The company continued to enjoy 53 percent compound annual growth in net sales, which increased from $8.8 million in 1992 to $200.5 million in 1996, when the company became publicly traded. The company made a number of acquisitions, including writing products company SCM in July 1994, brand names from the American Trading and Production Corporation in August 1995, WR Acquisition and the Williamhouse-Regency Division of Delaware, Inc. in October, 1995, Niagara Envelope Company, Inc. in 1996, and Shade/Allied, Inc. in February 1997.

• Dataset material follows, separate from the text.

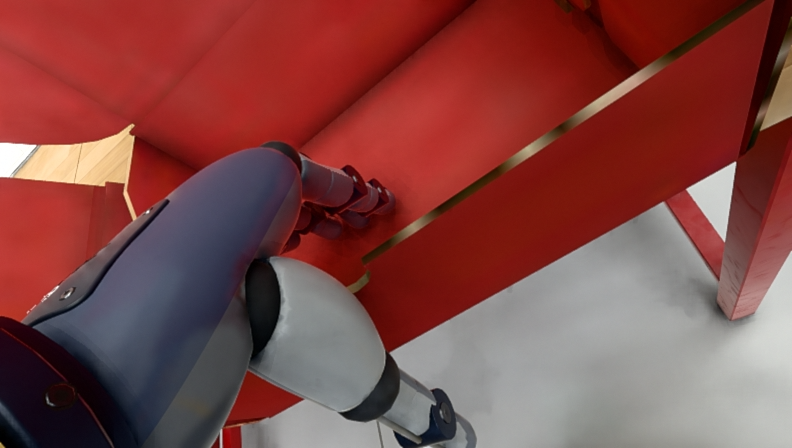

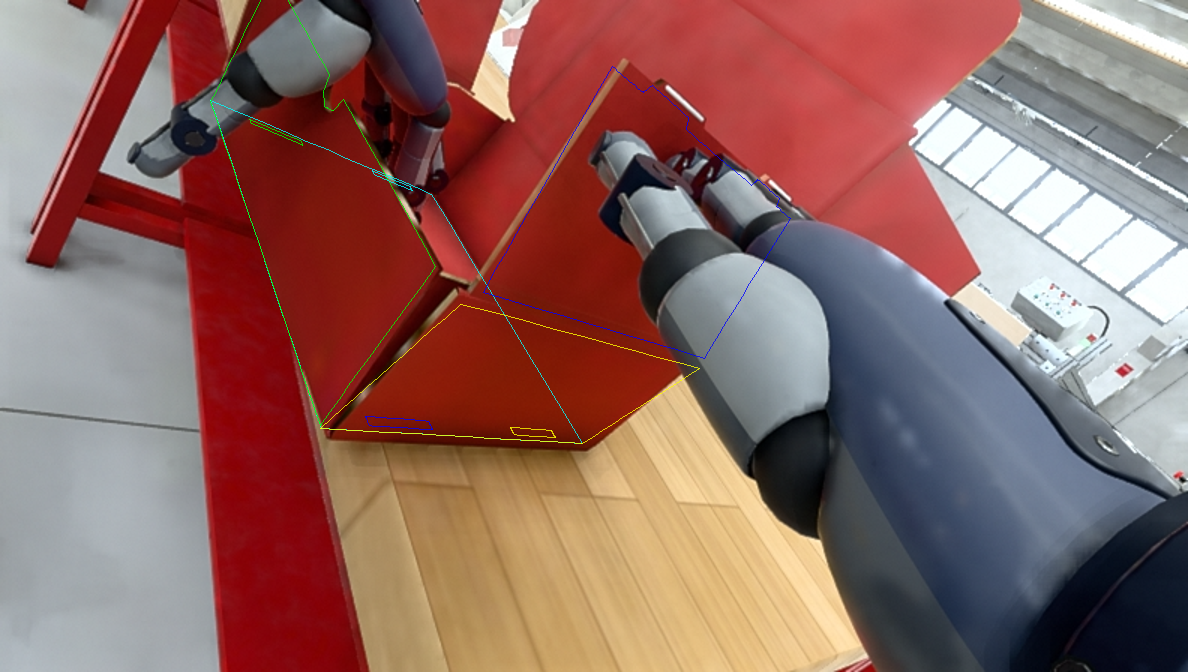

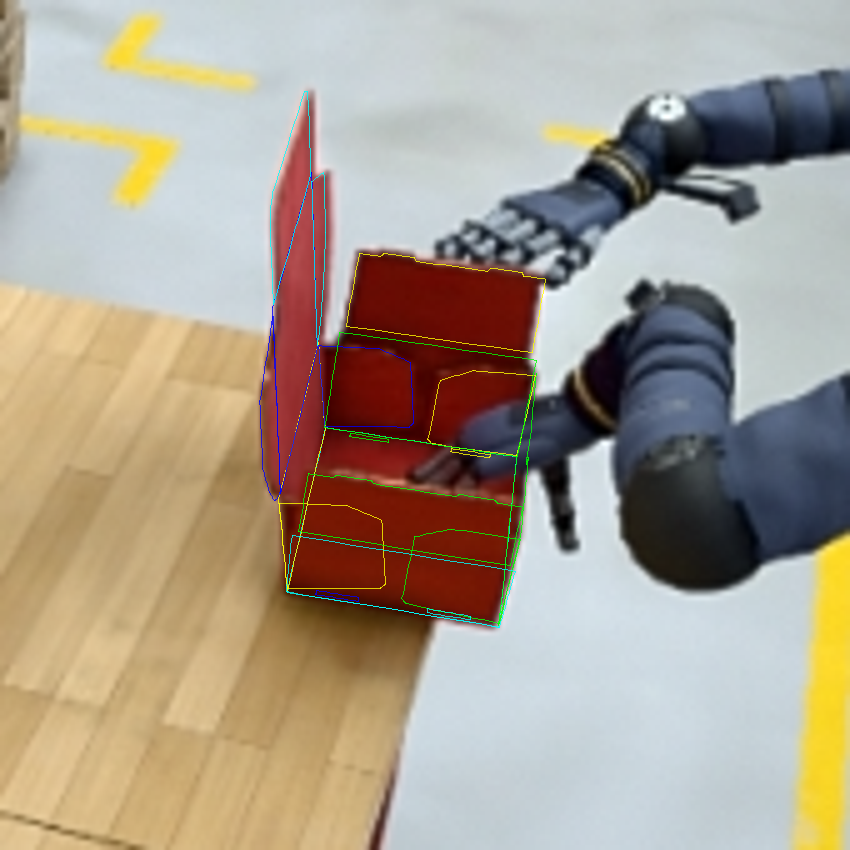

On January 8, 1999, unable to sustain profitability, the company announced it would be delisted from the New York Stock Exchange. After filing for Chapter 11 bankruptcy protection, Ampad was acquired in 2003 by an affiliate of Crescent Capital Investments, later renamed Arcapita. Ampad's current president and CEO, Donald Meltzer, joined the company in August 2005, having formerly served as vice president and general manager of the Roofing Systems Group at Johns-Manville, and before that as the executive vice president and COO of Clore Automotive.

On June 8, 2010 Ampad was acquired by Esselte. In July 2014, it was sold to TOPS Products.

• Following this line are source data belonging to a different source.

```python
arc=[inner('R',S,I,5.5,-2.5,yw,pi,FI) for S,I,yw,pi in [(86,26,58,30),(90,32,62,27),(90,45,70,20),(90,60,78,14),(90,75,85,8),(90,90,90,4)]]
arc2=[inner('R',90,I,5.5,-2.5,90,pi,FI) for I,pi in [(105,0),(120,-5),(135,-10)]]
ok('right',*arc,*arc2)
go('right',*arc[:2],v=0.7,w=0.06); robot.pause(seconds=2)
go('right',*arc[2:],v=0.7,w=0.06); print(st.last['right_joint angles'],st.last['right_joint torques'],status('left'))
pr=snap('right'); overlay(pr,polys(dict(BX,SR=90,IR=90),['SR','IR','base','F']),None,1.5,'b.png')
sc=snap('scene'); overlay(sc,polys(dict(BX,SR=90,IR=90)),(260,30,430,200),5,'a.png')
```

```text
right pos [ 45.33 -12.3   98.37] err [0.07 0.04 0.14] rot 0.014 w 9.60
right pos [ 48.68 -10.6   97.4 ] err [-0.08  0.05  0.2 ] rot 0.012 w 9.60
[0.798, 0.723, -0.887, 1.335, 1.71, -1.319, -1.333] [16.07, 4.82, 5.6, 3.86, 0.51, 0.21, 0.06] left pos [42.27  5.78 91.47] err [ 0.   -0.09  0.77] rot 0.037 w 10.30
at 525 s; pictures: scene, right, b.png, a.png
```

On January 25, 2021, the company was the focus of attention for the dismissal of workers who demanded a fair salary increase and intimidation of administrative personnel, thus violating the clients' policies of respect for workers, good remuneration, excessive working hours

===Legal pad claim===
The company claims its founder, Thomas W. Holley, invented the legal pad, and no other company has challenged this claim; however, no patent was filed for the invention, and details of the invention are largely absent, including the reason for the pads' yellow color, which costs 10 to 20 percent more than plain white to produce.